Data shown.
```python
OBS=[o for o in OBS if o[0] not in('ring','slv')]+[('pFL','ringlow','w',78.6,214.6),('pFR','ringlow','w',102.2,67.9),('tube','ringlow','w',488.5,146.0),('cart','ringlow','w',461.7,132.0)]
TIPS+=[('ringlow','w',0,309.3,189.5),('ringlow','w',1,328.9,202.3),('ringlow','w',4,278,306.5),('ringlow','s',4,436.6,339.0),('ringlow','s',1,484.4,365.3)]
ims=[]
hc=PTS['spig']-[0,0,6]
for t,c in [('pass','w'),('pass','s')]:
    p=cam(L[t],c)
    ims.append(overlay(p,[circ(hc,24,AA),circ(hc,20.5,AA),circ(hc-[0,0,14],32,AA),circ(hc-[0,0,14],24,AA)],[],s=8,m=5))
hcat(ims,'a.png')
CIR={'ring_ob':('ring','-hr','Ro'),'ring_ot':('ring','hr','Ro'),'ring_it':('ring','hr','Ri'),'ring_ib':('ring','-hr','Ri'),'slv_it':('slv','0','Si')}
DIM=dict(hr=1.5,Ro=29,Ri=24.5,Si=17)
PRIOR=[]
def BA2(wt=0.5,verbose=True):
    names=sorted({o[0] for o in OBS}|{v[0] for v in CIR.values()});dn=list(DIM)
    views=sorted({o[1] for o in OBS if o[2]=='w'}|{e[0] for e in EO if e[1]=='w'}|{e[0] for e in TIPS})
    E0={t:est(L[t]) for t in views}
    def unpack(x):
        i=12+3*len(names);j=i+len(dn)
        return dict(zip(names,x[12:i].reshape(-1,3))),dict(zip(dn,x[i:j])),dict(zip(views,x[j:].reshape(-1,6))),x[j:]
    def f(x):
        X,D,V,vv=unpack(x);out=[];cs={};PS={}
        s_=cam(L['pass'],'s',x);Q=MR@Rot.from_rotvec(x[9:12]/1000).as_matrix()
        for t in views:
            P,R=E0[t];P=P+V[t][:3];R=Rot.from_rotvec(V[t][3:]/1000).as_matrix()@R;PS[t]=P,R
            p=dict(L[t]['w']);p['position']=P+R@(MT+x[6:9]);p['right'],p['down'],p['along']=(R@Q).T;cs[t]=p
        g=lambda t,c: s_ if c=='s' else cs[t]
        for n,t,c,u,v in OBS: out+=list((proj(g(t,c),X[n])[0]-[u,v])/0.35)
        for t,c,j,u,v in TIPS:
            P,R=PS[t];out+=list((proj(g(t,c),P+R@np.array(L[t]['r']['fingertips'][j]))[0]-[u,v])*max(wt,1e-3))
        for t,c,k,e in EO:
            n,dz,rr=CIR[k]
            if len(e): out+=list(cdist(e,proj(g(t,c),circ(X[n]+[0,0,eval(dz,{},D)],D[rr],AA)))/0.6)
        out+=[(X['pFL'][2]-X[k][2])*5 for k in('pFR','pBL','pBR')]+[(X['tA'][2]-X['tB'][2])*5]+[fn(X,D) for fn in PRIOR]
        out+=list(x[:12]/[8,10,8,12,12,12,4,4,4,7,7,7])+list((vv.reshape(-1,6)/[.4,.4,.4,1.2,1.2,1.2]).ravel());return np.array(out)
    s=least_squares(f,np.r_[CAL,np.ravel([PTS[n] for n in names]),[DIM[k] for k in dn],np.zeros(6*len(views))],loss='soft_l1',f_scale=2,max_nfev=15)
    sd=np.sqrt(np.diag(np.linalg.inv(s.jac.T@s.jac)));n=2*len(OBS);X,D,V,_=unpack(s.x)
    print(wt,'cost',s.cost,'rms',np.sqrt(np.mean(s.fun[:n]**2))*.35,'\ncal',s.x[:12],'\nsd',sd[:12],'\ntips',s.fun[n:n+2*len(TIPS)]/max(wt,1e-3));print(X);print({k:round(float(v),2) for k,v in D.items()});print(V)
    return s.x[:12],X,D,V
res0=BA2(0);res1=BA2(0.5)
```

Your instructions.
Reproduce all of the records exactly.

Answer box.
```python
OBS=[o for o in OBS if o[0] not in('ring','slv')]+[('pFL','ringlow','w',78.6,214.6),('pFR','ringlow','w',102.2,67.9),('tube','ringlow','w',488.5,146.0),('cart','ringlow','w',461.7,132.0)]
TIPS+=[('ringlow','w',0,309.3,189.5),('ringlow','w',1,328.9,202.3),('ringlow','w',4,278,306.5),('ringlow','s',4,436.6,339.0),('ringlow','s',1,484.4,365.3)]
ims=[]
hc=PTS['spig']-[0,0,6]
for t,c in [('pass','w'),('pass','s')]:
    p=cam(L[t],c)
    ims.append(overlay(p,[circ(hc,24,AA),circ(hc,20.5,AA),circ(hc-[0,0,14],32,AA),circ(hc-[0,0,14],24,AA)],[],s=8,m=5))
hcat(ims,'a.png')
CIR={'ring_ob':('ring','-hr','Ro'),'ring_ot':('ring','hr','Ro'),'ring_it':('ring','hr','Ri'),'ring_ib':('ring','-hr','Ri'),'slv_it':('slv','0','Si')}
DIM=dict(hr=1.5,Ro=29,Ri=24.5,Si=17)
PRIOR=[]
def BA2(wt=0.5,verbose=True):
    names=sorted({o[0] for o in OBS}|{v[0] for v in CIR.values()});dn=list(DIM)
    views=sorted({o[1] for o in OBS if o[2]=='w'}|{e[0] for e in EO if e[1]=='w'}|{e[0] for e in TIPS})
    E0={t:est(L[t]) for t in views}
    def unpack(x):
        i=12+3*len(names);j=i+len(dn)
        return dict(zip(names,x[12:i].reshape(-1,3))),dict(zip(dn,x[i:j])),dict(zip(views,x[j:].reshape(-1,6))),x[j:]
    def f(x):
        X,D,V,vv=unpack(x);out=[];cs={};PS={}
        s_=cam(L['pass'],'s',x);Q=MR@Rot.from_rotvec(x[9:12]/1000).as_matrix()
        for t in views:
            P,R=E0[t];P=P+V[t][:3];R=Rot.from_rotvec(V[t][3:]/1000).as_matrix()@R;PS[t]=P,R
            p=dict(L[t]['w']);p['position']=P+R@(MT+x[6:9]);p['right'],p['down'],p['along']=(R@Q).T;cs[t]=p
        g=lambda t,c: s_ if c=='s' else cs[t]
        for n,t,c,u,v in OBS: out+=list((proj(g(t,c),X[n])[0]-[u,v])/0.35)
        for t,c,j,u,v in TIPS:
            P,R=PS[t];out+=list((proj(g(t,c),P+R@np.array(L[t]['r']['fingertips'][j]))[0]-[u,v])*max(wt,1e-3))
        for t,c,k,e in EO:
            n,dz,rr=CIR[k]
            if len(e): out+=list(cdist(e,proj(g(t,c),circ(X[n]+[0,0,eval(dz,{},D)],D[rr],AA)))/0.6)
        out+=[(X['pFL'][2]-X[k][2])*5 for k in('pFR','pBL','pBR')]+[(X['tA'][2]-X['tB'][2])*5]+[fn(X,D) for fn in PRIOR]
        out+=list(x[:12]/[8,10,8,12,12,12,4,4,4,7,7,7])+list((vv.reshape(-1,6)/[.4,.4,.4,1.2,1.2,1.2]).ravel());return np.array(out)
    s=least_squares(f,np.r_[CAL,np.ravel([PTS[n] for n in names]),[DIM[k] for k in dn],np.zeros(6*len(views))],loss='soft_l1',f_scale=2,max_nfev=15)
    sd=np.sqrt(np.diag(np.linalg.inv(s.jac.T@s.jac)));n=2*len(OBS);X,D,V,_=unpack(s.x)
    print(wt,'cost',s.cost,'rms',np.sqrt(np.mean(s.fun[:n]**2))*.35,'\ncal',s.x[:12],'\nsd',sd[:12],'\ntips',s.fun[n:n+2*len(TIPS)]/max(wt,1e-3));print(X);print({k:round(float(v),2) for k,v in D.items()});print(V)
    return s.x[:12],X,D,V
res0=BA2(0);res1=BA2(0.5)
```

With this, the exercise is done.